The Effects of NADPH Oxidase Inhibitor, Mitoapocynin in a Rat Organophosphate Toxicity (DFP) Model of Epilepsy
Abstract number :
1.054
Submission category :
1. Basic Mechanisms / 1D. Mechanisms of Therapeutic Interventions
Year :
2022
Submission ID :
2204064
Source :
www.aesnet.org
Presentation date :
12/3/2022 12:00:00 PM
Published date :
Nov 22, 2022, 05:23 AM
Authors :
Christina Meyer, MS – Iowa State University; Nikhil Rao, DVM, MVSc – Iowa State University; Manikandan Samidurai, PhD – Iowa State University; Beatriz Pereira, BS – Iowa State University; Meghan Gage, PhD – Iowa State University; Megan Gard, BS – Iowa State University; Suraj Vasanthi, DVM, MVSc – Iowa State University; Marson Putra, MD, PhD - Iowa State University; Thimmasettapp Thippeswamy, DVM, PhD – Iowa State University
Rationale: Oxidative stress can be a promoter or consequence of seizures. Upon brain insult, the membrane bound NADPH oxidase produces reactive oxygen species in excess. The imbalance between oxidants and antioxidants spurs neuroinflammation and hyperexcitability. Thus, the oxidative stress pathway can be a therapeutic target for epileptic seizures. Mitoapocynin (MITO) is a NADPH oxidase inhibitor that targets the mitochondria. Notably, MITO has never been tested in an animal model of epilepsy. Furthermore, the dosing regimens and pharmacokinetics (PK) of MITO in rat models have not been established. In this study, we investigated the effects of MITO (10 mg/kg) on the serum nitrooxidative stress markers and cytokines, as well as neurodegeneration and microgliosis, in a rat DFP model of epilepsy.
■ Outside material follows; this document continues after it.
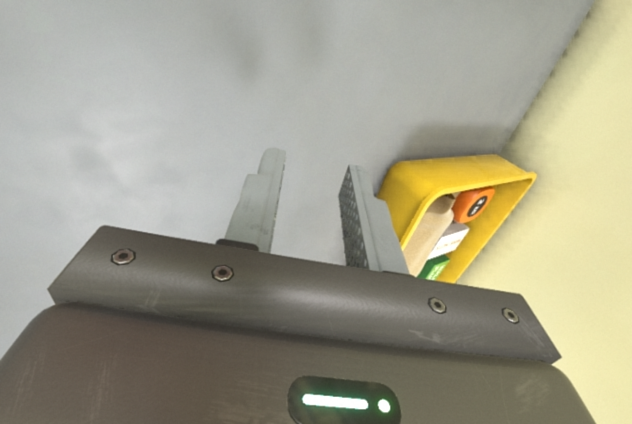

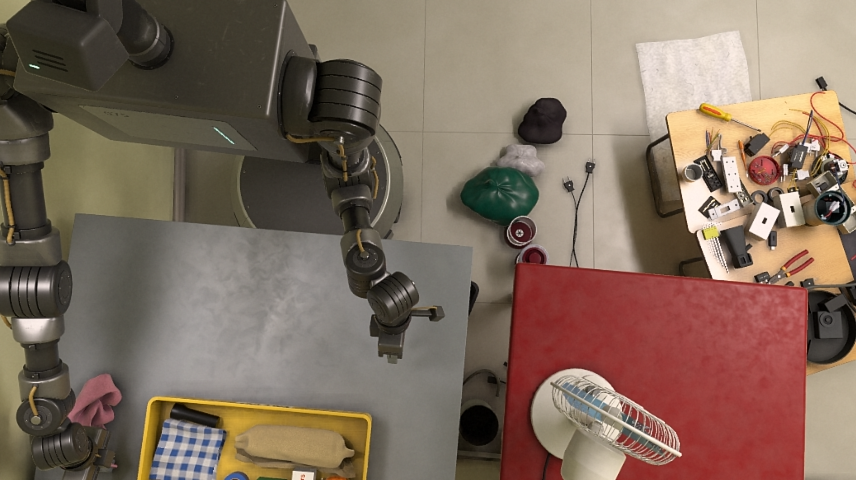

Methods: Adult Sprague-Dawley rats were used to test efficacy of MITO in DFP experiments. To observe the systemic distribution of MITO in the animals, healthy male rates (7-8 weeks, N=8) were given a single dose of MITO (10 mg/kg) orally. Blood samples were collected at 1 hr and 3 hr and hippocampal tissue at 3 hr. The drug concentration levels in the sera and the hippocampi were detected via LC-MS. To induce status epilepticus (SE), the randomized mixed-sex cohorts of rats (9-10 weeks, N=24) were challenged with DFP (4 mg/kg, s.c.) and immediately (~1 min) injected with 2-PAM (25 mg/kg, i.m.) and atropine sulfate (2 mg/kg, i.m.) to reduce mortality. The behavioral seizures were scored for an hour and midazolam (MDZ, 3 mg/kg, i.m.) was administered to control SE. One hour post-MDZ, the animals were treated orally with either vehicle or MITO (10 mg/kg, twice a day for 3 days and once a day for 4 days). All animals were euthanized with pentobarbital (100mg/kg, i.p.). To examine the peripheral effects of DFP and MITO, nitrite, ROS, and glutathione assays as well as key cytokines (IL-1β, IL-6, IL-10, TNF-α, and MCP1) were measured. The brain immunohistochemistry (IHC) was performed to measure neurodegeneration, microgliosis, and astrogliosis.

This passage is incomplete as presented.